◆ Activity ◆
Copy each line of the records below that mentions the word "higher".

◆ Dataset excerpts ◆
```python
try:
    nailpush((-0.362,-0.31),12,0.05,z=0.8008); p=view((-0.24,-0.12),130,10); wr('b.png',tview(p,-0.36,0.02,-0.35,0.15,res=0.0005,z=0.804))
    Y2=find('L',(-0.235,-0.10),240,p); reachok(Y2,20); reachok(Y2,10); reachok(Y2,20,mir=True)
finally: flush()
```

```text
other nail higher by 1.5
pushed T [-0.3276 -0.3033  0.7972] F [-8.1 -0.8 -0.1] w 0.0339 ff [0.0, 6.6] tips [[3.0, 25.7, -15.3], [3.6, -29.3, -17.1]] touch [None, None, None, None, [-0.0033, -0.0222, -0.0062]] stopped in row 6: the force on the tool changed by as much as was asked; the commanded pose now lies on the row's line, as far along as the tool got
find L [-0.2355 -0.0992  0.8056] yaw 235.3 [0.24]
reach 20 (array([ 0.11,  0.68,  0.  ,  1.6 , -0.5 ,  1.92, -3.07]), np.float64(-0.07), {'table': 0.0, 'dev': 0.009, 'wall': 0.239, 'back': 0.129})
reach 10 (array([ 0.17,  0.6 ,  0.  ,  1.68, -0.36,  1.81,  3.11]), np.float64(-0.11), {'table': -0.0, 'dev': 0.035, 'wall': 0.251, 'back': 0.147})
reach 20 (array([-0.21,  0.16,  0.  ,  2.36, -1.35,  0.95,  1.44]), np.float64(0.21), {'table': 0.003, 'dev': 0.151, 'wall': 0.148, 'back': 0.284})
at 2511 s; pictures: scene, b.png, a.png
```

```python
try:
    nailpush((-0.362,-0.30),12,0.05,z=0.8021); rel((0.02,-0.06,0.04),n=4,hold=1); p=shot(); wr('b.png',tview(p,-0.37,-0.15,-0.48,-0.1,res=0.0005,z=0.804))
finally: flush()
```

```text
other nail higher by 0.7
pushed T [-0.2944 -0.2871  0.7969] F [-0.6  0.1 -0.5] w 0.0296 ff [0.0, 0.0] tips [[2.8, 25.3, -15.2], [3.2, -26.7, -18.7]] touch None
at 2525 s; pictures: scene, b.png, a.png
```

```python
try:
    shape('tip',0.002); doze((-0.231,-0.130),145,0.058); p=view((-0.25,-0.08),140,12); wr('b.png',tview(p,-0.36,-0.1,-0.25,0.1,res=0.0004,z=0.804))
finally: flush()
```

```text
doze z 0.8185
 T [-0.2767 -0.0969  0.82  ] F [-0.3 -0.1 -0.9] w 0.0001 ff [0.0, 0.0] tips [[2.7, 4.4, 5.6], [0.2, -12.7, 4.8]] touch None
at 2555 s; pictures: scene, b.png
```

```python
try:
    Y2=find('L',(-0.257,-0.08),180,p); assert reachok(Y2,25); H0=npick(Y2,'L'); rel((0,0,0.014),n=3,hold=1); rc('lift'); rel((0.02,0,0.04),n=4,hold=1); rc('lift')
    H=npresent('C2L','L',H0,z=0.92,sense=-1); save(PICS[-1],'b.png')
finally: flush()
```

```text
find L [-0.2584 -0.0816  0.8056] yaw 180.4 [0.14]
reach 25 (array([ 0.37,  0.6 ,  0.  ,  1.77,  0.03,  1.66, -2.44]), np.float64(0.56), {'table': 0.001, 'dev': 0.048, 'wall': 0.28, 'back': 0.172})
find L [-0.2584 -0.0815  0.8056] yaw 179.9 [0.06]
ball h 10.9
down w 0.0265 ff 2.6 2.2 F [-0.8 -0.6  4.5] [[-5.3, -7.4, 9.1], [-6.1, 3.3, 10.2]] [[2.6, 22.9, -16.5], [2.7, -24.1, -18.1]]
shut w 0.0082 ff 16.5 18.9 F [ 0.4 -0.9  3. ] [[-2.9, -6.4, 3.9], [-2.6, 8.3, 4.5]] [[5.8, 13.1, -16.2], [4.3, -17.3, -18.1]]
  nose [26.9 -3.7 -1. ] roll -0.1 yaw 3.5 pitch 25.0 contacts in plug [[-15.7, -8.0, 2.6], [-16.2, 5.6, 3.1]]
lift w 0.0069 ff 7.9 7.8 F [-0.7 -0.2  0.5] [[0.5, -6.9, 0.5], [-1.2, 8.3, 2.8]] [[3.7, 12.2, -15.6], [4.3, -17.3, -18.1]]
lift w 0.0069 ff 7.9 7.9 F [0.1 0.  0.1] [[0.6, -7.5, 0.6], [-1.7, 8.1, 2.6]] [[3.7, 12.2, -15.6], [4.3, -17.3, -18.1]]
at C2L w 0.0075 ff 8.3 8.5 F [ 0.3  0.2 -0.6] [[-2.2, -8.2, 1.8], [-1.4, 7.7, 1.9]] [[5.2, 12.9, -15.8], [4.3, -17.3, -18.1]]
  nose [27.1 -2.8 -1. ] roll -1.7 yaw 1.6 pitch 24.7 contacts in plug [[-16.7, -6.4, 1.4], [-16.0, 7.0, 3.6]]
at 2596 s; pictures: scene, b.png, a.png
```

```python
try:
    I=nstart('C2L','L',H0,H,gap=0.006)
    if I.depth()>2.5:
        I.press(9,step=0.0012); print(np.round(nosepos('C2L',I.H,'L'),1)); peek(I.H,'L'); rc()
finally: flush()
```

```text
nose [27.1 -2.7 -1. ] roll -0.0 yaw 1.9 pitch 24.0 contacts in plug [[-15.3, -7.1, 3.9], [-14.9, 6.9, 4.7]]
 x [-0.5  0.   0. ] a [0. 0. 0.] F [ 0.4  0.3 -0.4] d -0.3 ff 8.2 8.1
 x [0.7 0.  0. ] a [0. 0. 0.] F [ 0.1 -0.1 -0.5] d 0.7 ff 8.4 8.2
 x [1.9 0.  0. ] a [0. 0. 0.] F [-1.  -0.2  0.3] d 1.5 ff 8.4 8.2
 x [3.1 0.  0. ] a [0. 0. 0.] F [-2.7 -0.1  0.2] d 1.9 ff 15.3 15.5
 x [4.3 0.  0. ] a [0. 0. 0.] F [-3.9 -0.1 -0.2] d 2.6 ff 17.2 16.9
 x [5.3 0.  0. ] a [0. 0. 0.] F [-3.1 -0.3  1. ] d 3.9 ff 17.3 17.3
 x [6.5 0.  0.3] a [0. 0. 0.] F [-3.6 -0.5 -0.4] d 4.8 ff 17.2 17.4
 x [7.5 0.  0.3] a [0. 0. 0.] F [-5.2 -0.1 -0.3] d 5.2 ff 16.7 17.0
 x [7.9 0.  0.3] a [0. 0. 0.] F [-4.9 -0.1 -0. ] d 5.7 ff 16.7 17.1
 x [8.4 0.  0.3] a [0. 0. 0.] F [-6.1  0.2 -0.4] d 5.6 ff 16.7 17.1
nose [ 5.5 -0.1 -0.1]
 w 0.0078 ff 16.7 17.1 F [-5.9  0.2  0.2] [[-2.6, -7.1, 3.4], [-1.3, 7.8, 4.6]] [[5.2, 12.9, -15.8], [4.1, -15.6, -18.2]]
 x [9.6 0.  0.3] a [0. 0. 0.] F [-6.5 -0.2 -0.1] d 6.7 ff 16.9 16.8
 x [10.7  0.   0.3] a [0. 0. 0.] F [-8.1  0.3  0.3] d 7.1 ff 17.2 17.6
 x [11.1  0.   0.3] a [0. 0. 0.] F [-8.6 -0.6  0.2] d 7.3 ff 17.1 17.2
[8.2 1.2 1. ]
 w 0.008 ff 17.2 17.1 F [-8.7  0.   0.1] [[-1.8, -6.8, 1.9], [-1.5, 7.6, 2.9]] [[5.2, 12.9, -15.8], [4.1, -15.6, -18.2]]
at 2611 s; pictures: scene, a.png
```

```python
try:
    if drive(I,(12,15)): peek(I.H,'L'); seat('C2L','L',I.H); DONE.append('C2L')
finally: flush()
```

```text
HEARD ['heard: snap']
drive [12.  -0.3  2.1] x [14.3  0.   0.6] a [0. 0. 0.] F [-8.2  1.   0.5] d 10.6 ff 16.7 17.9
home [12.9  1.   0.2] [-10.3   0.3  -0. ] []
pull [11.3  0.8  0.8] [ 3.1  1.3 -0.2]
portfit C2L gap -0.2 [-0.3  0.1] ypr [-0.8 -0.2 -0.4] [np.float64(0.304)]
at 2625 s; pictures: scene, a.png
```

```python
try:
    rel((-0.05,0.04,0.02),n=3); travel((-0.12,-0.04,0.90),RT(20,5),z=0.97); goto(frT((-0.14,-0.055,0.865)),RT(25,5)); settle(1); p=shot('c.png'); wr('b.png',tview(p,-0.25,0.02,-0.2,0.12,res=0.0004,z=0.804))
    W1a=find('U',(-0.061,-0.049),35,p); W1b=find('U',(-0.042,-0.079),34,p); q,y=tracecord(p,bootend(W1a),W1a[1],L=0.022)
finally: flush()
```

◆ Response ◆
other nail higher by 1.5
other nail higher by 0.7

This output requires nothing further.